Bangui : Avis partagés sur le retrait des éléments de la Séléka de Damara
Bangui, 5 mars 2013 (RJDH) – Les avis de la population de la ville de Bangui sont divisés sur le retrait des éléments de la coalition Séléka, de la ville de Damara. Certains banguissois pensent que le retrait des rebelles est un gage pour le retour de la paix dans le pays, alors que d’autres pensent à un repli tactique. Ces propos ont été recueillis dans un micro trottoir fait ce matin par le RJDH.

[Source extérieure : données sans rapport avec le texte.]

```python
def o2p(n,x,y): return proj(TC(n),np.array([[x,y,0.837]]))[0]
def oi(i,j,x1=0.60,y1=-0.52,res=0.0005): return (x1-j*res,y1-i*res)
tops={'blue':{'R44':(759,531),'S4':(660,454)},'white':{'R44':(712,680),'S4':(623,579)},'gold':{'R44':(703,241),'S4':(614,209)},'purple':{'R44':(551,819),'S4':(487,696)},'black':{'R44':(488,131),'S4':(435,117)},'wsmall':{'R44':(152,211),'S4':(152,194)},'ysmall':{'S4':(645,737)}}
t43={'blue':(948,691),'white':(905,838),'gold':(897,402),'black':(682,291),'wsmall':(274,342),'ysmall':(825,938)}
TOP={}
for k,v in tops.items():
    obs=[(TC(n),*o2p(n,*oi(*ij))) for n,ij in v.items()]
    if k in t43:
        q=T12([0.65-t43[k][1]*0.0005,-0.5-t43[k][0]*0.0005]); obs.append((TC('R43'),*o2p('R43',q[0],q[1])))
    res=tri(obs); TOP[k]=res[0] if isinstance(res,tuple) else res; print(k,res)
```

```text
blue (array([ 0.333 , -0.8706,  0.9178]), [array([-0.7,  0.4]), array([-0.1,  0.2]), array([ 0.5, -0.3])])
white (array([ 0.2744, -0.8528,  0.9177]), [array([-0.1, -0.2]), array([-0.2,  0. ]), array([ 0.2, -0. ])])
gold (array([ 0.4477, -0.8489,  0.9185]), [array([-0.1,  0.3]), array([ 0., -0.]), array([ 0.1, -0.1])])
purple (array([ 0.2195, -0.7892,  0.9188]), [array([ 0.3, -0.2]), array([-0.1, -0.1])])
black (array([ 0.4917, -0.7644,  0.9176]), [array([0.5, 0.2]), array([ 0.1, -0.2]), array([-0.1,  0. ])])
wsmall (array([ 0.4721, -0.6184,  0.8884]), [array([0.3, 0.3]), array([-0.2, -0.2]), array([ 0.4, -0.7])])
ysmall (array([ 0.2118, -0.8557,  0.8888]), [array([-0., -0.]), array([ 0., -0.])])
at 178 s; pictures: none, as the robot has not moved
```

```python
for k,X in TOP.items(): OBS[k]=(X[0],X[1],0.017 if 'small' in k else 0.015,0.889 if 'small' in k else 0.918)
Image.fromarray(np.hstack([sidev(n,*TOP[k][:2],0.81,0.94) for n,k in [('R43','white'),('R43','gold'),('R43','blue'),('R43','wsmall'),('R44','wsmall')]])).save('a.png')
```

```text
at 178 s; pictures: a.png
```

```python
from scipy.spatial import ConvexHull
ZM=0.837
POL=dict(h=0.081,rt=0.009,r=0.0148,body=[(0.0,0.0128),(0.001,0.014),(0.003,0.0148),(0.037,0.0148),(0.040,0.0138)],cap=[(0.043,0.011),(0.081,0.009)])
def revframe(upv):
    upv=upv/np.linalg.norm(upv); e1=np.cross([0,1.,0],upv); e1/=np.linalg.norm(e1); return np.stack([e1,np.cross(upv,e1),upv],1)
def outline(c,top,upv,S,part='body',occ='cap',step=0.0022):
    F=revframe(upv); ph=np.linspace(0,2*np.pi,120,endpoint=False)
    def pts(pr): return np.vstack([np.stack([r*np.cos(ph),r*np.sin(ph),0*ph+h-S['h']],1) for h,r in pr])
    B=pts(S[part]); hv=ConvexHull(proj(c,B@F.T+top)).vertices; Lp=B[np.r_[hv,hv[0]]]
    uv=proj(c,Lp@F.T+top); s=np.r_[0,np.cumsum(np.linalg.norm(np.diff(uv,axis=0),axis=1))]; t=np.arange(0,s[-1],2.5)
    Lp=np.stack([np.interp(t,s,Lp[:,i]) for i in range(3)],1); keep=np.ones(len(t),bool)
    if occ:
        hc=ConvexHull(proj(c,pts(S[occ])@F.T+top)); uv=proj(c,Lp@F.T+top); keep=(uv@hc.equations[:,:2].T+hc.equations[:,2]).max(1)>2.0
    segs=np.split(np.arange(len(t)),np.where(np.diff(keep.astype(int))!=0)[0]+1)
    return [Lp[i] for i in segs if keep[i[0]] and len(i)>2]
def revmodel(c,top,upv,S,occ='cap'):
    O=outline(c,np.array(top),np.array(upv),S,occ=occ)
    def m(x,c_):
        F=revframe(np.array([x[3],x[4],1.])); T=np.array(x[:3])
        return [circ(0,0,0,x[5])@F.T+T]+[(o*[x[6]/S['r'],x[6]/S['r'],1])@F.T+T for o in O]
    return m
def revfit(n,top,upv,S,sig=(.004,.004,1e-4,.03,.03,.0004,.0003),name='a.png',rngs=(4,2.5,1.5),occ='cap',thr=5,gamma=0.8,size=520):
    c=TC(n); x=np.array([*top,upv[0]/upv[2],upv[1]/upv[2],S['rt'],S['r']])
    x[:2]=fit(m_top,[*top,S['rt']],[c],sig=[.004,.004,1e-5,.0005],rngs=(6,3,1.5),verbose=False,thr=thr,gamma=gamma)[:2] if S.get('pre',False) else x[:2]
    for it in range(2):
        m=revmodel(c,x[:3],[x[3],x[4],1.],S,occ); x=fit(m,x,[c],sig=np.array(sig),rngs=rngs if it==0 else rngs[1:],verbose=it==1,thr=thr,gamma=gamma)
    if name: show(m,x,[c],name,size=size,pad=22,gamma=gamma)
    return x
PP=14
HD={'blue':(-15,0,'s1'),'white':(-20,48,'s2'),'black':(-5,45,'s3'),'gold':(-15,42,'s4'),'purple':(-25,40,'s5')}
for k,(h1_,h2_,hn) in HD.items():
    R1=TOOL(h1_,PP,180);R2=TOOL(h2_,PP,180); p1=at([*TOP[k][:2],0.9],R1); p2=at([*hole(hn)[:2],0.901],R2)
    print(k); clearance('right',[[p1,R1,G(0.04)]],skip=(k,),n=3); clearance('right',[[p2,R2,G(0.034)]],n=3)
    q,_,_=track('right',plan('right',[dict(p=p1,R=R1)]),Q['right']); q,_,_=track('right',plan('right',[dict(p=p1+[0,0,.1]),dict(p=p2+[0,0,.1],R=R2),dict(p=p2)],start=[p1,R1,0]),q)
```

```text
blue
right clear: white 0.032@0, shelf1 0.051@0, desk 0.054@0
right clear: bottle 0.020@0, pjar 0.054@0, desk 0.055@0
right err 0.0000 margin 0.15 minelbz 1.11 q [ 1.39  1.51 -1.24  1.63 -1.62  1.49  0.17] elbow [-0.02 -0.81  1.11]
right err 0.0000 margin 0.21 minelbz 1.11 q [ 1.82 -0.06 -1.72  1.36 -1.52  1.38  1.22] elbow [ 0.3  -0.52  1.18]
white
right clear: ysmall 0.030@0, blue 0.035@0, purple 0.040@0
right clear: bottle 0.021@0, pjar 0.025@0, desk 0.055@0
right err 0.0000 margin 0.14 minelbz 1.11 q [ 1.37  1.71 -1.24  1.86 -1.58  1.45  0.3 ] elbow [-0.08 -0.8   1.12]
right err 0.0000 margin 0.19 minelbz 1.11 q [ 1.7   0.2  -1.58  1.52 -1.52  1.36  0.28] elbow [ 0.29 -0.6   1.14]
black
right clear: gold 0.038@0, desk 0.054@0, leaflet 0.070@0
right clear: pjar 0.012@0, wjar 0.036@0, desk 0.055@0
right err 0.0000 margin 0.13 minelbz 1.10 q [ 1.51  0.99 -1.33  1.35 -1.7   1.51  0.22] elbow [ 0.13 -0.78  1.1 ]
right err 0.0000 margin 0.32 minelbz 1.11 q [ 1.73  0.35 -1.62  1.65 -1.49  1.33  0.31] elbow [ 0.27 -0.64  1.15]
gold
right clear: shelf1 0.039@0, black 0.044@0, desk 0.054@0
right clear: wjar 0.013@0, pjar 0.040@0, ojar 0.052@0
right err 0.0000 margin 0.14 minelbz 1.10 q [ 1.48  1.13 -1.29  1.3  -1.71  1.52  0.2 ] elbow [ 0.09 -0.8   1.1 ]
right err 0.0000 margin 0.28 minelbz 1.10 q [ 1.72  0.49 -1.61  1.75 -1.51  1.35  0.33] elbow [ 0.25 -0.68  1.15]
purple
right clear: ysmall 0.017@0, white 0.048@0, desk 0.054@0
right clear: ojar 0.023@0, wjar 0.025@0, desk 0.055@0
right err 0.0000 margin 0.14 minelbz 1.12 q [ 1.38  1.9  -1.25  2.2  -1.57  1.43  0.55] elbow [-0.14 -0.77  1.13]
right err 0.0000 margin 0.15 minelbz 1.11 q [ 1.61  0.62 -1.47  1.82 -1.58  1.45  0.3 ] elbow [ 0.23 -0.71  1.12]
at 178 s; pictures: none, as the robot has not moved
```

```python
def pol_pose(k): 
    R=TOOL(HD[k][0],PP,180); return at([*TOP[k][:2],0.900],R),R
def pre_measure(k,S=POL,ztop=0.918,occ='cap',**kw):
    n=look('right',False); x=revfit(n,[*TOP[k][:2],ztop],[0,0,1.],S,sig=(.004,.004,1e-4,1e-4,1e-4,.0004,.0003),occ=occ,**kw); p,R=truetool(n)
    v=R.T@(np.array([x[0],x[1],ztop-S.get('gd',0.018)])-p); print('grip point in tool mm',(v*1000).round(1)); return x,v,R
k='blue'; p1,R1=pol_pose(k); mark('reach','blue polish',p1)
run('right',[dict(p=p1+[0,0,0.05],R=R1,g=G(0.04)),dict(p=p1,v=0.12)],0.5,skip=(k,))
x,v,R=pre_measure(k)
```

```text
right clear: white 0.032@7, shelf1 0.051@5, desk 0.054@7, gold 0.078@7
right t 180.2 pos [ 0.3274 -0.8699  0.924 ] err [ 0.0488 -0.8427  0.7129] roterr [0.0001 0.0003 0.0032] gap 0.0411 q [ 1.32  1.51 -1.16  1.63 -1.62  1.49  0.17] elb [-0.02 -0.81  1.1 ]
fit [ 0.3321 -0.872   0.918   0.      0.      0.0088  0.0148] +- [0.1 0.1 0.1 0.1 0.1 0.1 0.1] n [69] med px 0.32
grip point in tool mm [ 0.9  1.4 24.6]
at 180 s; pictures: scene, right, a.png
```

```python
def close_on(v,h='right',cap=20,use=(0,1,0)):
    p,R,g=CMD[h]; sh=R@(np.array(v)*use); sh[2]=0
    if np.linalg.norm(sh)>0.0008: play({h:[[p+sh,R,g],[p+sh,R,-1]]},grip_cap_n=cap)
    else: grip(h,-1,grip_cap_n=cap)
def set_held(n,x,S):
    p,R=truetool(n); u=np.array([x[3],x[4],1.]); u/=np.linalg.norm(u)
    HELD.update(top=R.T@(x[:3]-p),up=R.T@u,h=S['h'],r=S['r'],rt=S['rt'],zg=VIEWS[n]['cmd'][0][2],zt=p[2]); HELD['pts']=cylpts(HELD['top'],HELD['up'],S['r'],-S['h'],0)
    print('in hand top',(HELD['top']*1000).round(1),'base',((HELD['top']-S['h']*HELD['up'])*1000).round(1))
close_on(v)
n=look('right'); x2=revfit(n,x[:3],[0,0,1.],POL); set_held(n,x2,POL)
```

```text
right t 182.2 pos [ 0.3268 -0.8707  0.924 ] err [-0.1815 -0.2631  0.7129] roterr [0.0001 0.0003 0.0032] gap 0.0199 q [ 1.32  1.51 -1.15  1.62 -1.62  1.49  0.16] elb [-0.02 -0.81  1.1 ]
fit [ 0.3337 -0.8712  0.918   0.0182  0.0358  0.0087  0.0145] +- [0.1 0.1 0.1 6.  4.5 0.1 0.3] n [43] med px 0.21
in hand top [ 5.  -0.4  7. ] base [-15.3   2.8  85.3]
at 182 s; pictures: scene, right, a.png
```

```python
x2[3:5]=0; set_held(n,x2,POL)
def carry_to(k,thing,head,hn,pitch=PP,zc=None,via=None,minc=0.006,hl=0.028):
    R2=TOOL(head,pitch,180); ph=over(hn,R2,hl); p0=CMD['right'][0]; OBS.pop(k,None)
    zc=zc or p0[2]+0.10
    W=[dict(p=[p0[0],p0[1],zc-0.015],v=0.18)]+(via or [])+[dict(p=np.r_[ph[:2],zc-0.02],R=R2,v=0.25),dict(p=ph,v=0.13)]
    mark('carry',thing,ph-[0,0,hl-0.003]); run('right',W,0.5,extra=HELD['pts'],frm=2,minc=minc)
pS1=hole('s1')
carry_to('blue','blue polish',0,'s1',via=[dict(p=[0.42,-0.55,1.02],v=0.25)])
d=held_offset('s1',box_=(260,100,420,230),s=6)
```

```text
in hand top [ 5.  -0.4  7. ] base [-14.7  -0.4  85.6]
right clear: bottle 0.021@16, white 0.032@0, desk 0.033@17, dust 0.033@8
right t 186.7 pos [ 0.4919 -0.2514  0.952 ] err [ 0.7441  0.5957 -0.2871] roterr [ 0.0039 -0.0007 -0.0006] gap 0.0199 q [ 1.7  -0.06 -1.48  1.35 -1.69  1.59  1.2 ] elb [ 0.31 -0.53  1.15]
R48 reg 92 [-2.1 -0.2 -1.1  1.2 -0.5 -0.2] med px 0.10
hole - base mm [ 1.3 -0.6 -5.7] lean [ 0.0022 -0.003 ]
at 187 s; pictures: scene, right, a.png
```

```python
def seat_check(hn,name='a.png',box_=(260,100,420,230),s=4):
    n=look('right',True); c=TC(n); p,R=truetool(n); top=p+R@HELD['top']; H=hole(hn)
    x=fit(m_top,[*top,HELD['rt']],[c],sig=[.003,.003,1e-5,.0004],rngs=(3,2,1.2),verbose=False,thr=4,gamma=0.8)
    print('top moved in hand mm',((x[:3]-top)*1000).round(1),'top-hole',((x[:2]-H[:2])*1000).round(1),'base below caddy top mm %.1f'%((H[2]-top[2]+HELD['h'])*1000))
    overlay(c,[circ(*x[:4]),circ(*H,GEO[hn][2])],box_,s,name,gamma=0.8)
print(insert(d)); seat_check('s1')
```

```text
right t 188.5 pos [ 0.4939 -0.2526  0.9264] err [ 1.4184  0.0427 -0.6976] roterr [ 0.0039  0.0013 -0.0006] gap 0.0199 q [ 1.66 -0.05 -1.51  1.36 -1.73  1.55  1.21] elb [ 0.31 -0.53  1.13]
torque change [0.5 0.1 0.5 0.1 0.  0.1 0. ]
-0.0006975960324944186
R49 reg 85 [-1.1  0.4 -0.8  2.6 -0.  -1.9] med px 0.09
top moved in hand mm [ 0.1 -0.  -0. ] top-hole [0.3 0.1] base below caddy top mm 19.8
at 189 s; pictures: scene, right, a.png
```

« Nous ne sommes pas trop sûrs de ce qu’ils ont dit que c’est un acte de bonne volonté de pacifier le pays en se retirant de Damara. Si c’était un acte de bonne volonté, ils allaient accepter le cantonnement afin de libérer complètement les routes de l’intérieur du pays », a mentionné Innocent Samba, un habitant du quartier Boy-Rabe.
Pour Julius Mowaya, « rien ne garantit que le retrait des éléments de la Séléka de Damara est un gage pour le retour de la paix. Le groupe est déjà divisé et la ville de Sibut est moins 4 heures de route pour atteindre la capitale Bangui. En tout cas, les hostilités peuvent reprendre d’un moment à l’autre ».
Mais cette vision des choses n’est pas partagée par tous les centrafricains. Désiré Nguerekane, agent de l’Etat pense pour lui que « ce retrait de Damara est un pas pour la paix. Les rebelles étaient très décidés au départ à faire chuter le régime en place. Si aujourd’hui ils ont fait un retrait et se trouve désormais à une centaine de kilomètres de Bangui, c’est que le gouvernement doit également faire de son mieux pour respecter les conditions posées par les rebelles ».
Les rebelles de la Séléka ont justifié ce refus de cantonnement par la non-application de certains points des accords de Libreville. Ils veulent d’abord obtenir la libération des prisonniers politiques et le rapatriement des troupes sud-africaines du pays, avant d’accepter d’être cantonnés.
Pendant ce temps dans la ville de Damara, la vie tarde toujours à revenir à la normale. Les activités socioéconomiques restent toujours paralysées. Les personnes qui avaient quitté la ville pour se refugier dans la brousse hésitent encore à regagner leur domicile. « Ils craignent que les rebelles retournent à nouveau dans la ville », a témoigné Abdoul Issaka, un habitant de Damara, joint ce matin au téléphone par le RJDH.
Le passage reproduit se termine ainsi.